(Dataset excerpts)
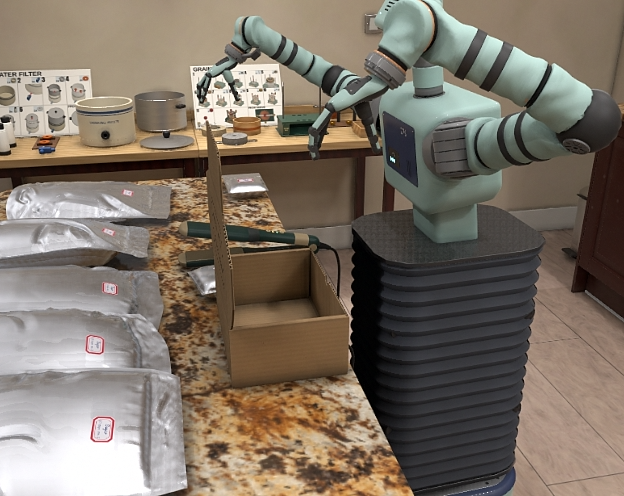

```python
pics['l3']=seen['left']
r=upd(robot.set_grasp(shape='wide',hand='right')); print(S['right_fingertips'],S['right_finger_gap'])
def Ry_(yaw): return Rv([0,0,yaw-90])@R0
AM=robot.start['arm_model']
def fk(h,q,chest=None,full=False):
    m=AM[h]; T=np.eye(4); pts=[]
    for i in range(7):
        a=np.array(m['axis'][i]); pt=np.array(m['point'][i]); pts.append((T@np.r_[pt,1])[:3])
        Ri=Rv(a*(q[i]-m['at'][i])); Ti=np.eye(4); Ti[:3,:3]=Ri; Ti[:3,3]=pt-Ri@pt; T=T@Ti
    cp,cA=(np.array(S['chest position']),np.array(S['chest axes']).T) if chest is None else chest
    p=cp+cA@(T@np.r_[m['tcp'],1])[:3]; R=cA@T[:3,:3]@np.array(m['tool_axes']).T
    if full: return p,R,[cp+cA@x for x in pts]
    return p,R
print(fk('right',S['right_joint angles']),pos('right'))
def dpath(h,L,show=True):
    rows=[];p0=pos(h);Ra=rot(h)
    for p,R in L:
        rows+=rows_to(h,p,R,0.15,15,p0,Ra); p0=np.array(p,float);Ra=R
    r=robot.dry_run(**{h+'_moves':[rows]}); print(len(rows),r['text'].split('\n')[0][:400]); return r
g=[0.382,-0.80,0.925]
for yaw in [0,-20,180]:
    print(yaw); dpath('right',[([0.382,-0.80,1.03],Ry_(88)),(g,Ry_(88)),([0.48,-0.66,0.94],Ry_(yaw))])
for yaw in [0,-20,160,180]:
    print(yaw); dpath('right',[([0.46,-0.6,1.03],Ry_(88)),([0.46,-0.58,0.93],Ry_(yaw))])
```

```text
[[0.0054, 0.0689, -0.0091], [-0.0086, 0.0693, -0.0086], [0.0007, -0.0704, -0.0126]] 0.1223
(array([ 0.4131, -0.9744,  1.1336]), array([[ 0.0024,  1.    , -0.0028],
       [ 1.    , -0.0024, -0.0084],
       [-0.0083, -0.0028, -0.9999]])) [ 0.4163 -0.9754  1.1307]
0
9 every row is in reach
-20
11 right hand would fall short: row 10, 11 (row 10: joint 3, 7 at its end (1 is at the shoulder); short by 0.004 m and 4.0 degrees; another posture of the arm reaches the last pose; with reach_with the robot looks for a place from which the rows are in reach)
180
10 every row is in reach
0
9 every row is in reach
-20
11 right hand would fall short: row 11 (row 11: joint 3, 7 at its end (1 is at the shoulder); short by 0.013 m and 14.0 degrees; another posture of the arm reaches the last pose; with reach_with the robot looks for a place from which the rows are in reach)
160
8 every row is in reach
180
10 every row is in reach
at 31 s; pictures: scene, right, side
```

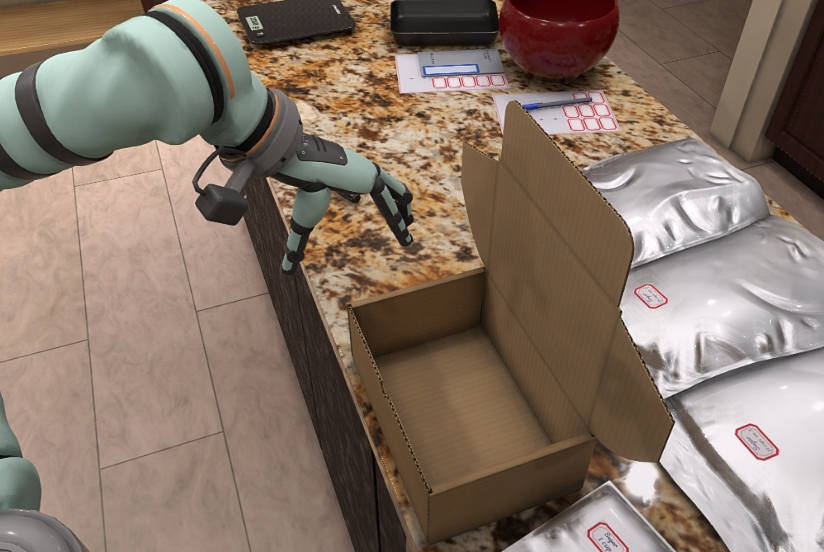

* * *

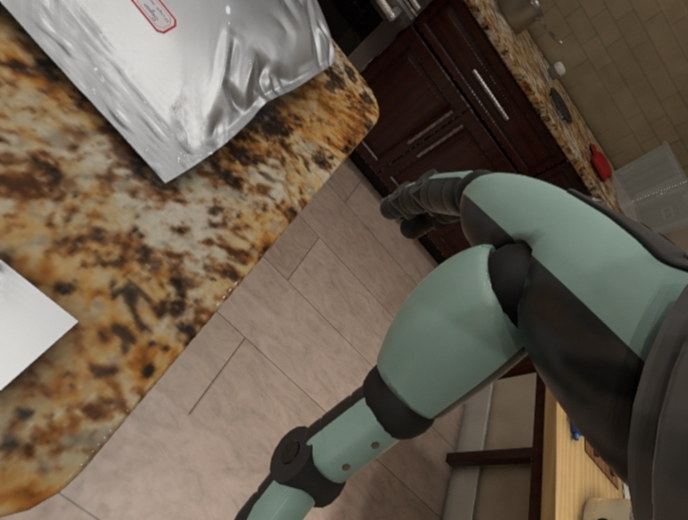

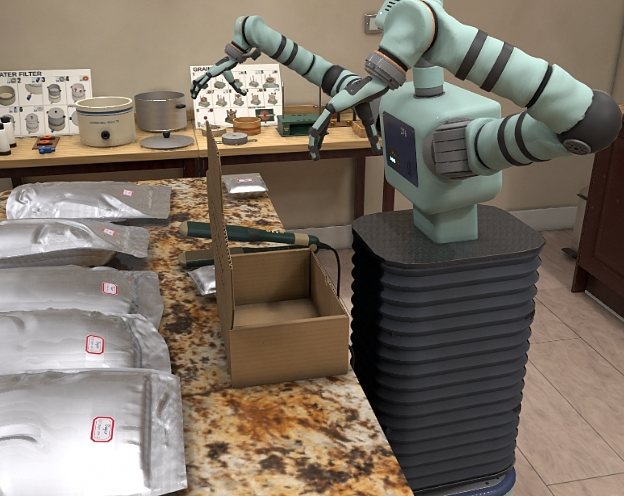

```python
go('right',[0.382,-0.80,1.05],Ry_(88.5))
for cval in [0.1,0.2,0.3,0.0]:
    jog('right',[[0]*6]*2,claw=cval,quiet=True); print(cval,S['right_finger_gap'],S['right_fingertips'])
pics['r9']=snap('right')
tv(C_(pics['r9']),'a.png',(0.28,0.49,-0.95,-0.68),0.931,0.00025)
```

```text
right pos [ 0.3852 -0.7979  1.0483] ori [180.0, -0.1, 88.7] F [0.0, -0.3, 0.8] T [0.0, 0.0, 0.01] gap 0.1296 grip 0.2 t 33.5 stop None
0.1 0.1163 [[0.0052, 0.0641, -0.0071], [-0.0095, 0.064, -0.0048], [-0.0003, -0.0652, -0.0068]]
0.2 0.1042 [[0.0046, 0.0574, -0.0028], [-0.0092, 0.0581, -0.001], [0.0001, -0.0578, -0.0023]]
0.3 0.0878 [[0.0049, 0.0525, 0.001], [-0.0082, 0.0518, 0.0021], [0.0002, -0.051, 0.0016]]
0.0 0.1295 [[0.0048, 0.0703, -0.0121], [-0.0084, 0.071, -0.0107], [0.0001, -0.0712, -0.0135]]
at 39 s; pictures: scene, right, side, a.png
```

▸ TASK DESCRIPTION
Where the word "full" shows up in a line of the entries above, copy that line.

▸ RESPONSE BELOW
def fk(h,q,chest=None,full=False):
    if full: return p,R,[cp+cA@x for x in pts]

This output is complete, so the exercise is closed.